Safe food and animal feed


Regulation (EC) No 178/2002 – general principles and requirements of food law, establishing the European Food Safety Authority and procedures for food safety


The Regulation is designed to guarantee the quality of food, whether for human or animal consumption.


It strengthens the rules on the safety of food and feed in the EU. It also sets up the European Food Safety Authority (EFSA), which provides support for the scientific testing and evaluation of food and feed.

The Regulation does not cover primary production for private domestic use or the handling of food at home.


No foods dangerous to health or unfit for consumption may be put on sale.
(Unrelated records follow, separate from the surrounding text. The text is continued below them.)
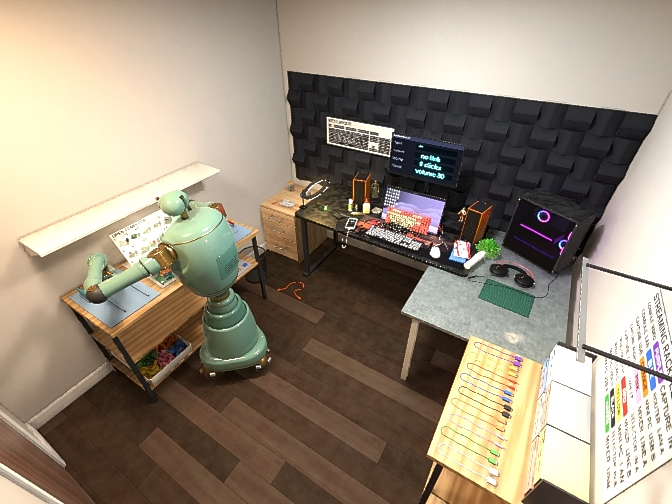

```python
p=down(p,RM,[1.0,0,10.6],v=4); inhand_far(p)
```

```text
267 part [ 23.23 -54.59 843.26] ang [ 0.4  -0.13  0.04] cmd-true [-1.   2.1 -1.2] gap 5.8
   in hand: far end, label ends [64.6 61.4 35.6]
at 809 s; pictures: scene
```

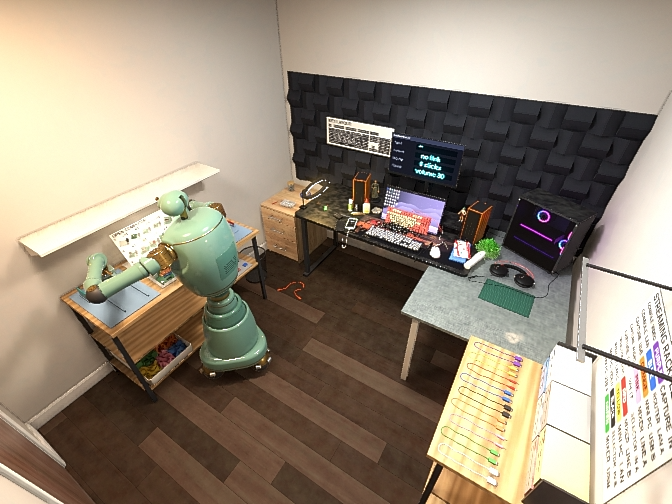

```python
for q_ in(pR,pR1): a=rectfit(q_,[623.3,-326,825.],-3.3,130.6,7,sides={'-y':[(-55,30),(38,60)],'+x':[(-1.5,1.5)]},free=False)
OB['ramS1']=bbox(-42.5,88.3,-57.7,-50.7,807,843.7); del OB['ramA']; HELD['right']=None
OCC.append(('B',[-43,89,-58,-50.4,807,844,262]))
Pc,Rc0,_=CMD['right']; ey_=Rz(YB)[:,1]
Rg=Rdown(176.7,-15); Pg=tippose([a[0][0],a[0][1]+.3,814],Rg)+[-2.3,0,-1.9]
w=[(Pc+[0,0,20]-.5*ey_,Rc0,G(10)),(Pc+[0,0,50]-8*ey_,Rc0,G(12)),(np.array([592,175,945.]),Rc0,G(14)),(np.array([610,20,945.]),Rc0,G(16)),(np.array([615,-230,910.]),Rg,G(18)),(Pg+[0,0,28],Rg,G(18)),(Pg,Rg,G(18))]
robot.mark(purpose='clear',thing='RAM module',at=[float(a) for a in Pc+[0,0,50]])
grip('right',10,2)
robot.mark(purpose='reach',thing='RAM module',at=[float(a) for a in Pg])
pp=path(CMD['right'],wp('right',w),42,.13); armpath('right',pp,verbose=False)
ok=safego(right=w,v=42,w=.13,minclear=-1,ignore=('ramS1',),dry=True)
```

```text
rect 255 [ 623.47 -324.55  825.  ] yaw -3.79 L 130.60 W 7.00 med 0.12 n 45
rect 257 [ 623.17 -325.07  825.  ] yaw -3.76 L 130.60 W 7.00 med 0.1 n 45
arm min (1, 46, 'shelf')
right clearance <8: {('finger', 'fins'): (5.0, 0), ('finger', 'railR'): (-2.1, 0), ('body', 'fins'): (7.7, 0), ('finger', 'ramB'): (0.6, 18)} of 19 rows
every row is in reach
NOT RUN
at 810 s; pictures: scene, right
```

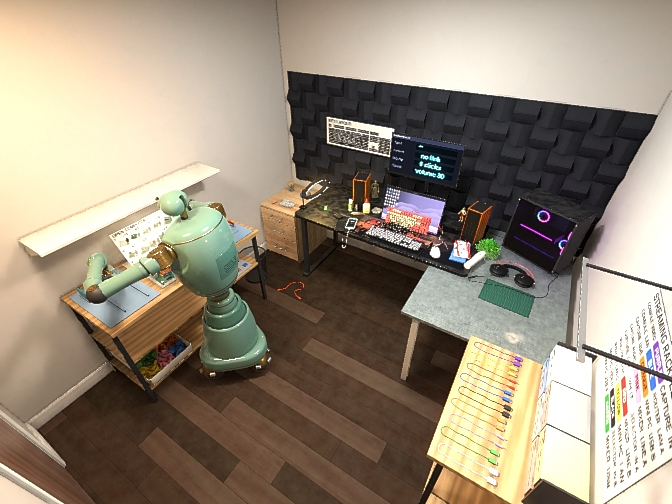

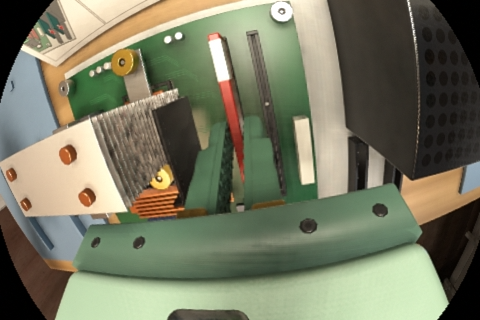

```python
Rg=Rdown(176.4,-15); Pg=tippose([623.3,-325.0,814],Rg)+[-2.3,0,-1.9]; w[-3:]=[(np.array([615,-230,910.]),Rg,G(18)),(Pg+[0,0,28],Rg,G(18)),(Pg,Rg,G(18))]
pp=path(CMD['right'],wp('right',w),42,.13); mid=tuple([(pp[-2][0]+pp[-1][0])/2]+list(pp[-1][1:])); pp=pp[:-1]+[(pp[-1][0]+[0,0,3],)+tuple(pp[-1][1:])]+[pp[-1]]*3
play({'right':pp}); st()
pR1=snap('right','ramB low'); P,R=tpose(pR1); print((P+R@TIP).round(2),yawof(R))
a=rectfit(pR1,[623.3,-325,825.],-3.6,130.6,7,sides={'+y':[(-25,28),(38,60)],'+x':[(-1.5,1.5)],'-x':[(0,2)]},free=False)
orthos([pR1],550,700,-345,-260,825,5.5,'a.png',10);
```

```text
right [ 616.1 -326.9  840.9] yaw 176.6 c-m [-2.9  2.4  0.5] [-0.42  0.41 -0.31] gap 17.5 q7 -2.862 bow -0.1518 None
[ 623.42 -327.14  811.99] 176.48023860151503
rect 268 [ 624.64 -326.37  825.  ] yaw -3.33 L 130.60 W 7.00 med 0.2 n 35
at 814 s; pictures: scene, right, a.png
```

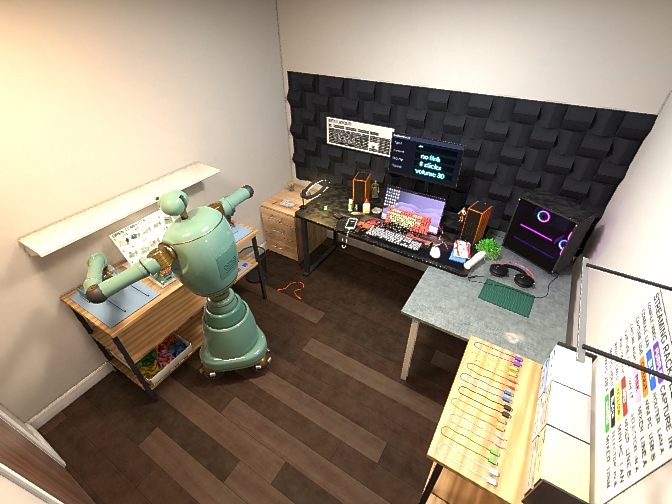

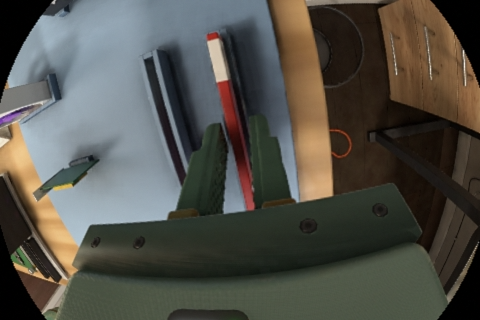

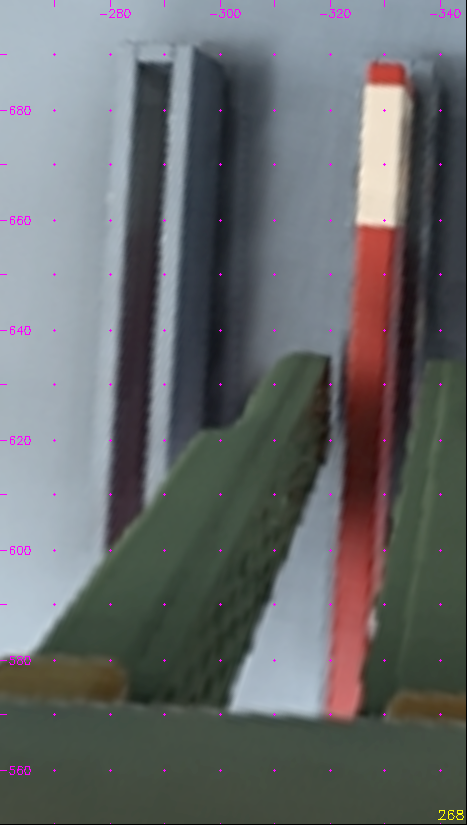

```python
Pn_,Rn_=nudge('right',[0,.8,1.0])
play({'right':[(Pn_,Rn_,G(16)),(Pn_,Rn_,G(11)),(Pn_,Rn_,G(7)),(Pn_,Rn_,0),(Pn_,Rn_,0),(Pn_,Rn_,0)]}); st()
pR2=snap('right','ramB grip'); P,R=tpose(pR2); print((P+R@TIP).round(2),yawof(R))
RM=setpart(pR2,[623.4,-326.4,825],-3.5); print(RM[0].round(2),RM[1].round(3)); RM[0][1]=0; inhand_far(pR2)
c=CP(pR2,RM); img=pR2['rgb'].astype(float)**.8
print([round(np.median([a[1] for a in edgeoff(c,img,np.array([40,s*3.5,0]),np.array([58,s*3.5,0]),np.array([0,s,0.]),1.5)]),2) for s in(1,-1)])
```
The following factors are taken into account:

the normal conditions under which food is used by the consumer;

information provided to the consumer;

the effect on health, in the short and long term;

cumulative toxic effects;

specific sensitivities of certain consumer groups, for example children.

If any unsafe food or feed is part of a batch it is assumed that the whole batch is unsafe.

Food legislation applies at all stages of the food chain, from production, processing, transport and distribution to supply. In particular food businesses must:

guarantee the traceability of food, feed and food-producing animals at all stages of production and distribution,

immediately withdraw food or feed from the market, or recall products already supplied, if these are considered to be harmful to health,

inform the appropriate authorities, and consumers where necessary.

The Authority provides scientific and technical support to the European Commission and EU countries in all areas impacting on food safety. It is also responsible for coordinating risk assessments, identifying emerging risks and advising on crisis management.

Where risk is identified following a health risk analysis, EU countries and the Commission may adopt provisional precautionary measures consistent with a high level of health protection.

The rapid alert system (RASFF) involving EU countries, the Commission and the Authority, provides for information sharing on:

measures to restrict the circulation of food, or its withdrawal from the market;

action taken to control the use of food;

the rejection of a batch of imported food.

This information must also be made available to the general public where appropriate.

Where food or feed presents a serious and uncontainable risk to health or the environment, the Commission's emergency protective measures can include suspending trade in or imports of the product. EU countries may take similar measures if the Commission fails to take action.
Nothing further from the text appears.